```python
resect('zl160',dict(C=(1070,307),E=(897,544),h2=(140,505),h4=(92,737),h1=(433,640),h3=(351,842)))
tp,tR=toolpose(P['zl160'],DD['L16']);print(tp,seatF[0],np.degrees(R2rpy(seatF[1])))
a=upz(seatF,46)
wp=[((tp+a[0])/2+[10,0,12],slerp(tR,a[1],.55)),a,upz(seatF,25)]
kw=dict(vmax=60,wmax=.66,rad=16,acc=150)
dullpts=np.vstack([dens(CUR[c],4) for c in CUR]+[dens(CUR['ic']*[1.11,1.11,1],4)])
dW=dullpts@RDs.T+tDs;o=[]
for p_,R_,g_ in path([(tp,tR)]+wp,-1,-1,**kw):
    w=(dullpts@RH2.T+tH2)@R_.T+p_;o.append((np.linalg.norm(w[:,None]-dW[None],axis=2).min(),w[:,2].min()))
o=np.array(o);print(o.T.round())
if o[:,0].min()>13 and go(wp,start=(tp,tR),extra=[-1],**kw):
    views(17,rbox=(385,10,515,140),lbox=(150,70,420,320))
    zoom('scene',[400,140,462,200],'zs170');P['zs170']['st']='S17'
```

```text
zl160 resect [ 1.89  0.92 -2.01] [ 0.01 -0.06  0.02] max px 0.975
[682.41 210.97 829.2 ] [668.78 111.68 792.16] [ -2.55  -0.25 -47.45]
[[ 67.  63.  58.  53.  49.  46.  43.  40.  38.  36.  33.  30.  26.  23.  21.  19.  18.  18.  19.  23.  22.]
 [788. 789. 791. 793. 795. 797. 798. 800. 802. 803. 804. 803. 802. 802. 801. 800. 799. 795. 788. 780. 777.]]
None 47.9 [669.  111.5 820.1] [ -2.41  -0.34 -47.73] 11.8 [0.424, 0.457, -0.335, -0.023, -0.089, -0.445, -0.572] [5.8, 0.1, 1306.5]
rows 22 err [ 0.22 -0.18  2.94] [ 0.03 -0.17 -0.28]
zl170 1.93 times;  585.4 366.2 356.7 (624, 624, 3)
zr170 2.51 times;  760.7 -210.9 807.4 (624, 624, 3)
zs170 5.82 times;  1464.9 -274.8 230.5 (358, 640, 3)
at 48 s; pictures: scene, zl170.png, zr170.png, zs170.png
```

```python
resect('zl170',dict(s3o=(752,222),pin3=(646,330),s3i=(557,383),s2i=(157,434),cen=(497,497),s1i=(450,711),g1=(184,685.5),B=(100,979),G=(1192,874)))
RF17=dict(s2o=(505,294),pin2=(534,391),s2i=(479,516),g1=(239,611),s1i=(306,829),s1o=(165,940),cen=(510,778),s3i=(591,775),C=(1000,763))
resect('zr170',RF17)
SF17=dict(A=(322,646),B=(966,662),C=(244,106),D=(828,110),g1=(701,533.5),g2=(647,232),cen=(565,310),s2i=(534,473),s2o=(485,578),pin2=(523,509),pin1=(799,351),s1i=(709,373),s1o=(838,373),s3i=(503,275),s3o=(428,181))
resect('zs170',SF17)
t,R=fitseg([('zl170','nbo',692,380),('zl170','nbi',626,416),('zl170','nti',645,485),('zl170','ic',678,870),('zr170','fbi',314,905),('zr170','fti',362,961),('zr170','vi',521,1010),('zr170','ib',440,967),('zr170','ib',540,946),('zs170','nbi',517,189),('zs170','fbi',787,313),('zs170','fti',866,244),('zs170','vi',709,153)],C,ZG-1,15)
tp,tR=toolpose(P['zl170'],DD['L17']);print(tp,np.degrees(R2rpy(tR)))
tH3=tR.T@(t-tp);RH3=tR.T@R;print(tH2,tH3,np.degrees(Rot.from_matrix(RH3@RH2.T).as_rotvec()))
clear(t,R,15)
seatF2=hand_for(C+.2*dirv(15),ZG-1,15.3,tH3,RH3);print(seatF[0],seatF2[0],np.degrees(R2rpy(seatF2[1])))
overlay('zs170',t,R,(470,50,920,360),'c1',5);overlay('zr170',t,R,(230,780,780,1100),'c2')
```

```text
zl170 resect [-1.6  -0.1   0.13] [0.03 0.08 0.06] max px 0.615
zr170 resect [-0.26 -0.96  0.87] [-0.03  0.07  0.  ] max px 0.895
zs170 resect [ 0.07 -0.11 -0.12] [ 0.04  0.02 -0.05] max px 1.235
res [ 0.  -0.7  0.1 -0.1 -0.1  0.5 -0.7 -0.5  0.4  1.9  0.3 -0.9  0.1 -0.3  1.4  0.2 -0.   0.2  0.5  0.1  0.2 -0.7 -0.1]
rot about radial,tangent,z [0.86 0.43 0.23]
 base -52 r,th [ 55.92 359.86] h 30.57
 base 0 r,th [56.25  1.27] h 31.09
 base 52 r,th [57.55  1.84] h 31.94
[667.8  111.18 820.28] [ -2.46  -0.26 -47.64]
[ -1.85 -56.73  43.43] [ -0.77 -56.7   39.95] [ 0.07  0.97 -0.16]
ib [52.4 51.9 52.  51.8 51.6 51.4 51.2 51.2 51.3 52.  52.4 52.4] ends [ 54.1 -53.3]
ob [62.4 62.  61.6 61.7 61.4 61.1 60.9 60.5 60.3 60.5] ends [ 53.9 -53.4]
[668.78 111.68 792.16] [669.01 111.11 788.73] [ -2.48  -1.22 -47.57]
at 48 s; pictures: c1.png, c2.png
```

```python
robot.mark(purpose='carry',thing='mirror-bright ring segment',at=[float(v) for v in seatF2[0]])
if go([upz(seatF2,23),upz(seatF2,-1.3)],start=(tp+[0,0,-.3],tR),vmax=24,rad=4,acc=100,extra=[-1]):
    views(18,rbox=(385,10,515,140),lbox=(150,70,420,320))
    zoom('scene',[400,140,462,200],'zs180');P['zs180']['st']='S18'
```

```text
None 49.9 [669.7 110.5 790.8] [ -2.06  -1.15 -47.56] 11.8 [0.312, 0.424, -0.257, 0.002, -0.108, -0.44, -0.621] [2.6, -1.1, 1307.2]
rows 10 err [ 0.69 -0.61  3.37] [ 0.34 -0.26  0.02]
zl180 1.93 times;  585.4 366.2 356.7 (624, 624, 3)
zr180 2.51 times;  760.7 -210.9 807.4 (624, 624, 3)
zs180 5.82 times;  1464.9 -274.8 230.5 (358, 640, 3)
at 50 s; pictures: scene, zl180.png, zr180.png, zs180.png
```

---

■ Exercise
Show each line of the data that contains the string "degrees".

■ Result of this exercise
tp,tR=toolpose(P['zl160'],DD['L16']);print(tp,seatF[0],np.degrees(R2rpy(seatF[1])))
tp,tR=toolpose(P['zl170'],DD['L17']);print(tp,np.degrees(R2rpy(tR)))
tH3=tR.T@(t-tp);RH3=tR.T@R;print(tH2,tH3,np.degrees(Rot.from_matrix(RH3@RH2.T).as_rotvec()))
seatF2=hand_for(C+.2*dirv(15),ZG-1,15.3,tH3,RH3);print(seatF[0],seatF2[0],np.degrees(R2rpy(seatF2[1])))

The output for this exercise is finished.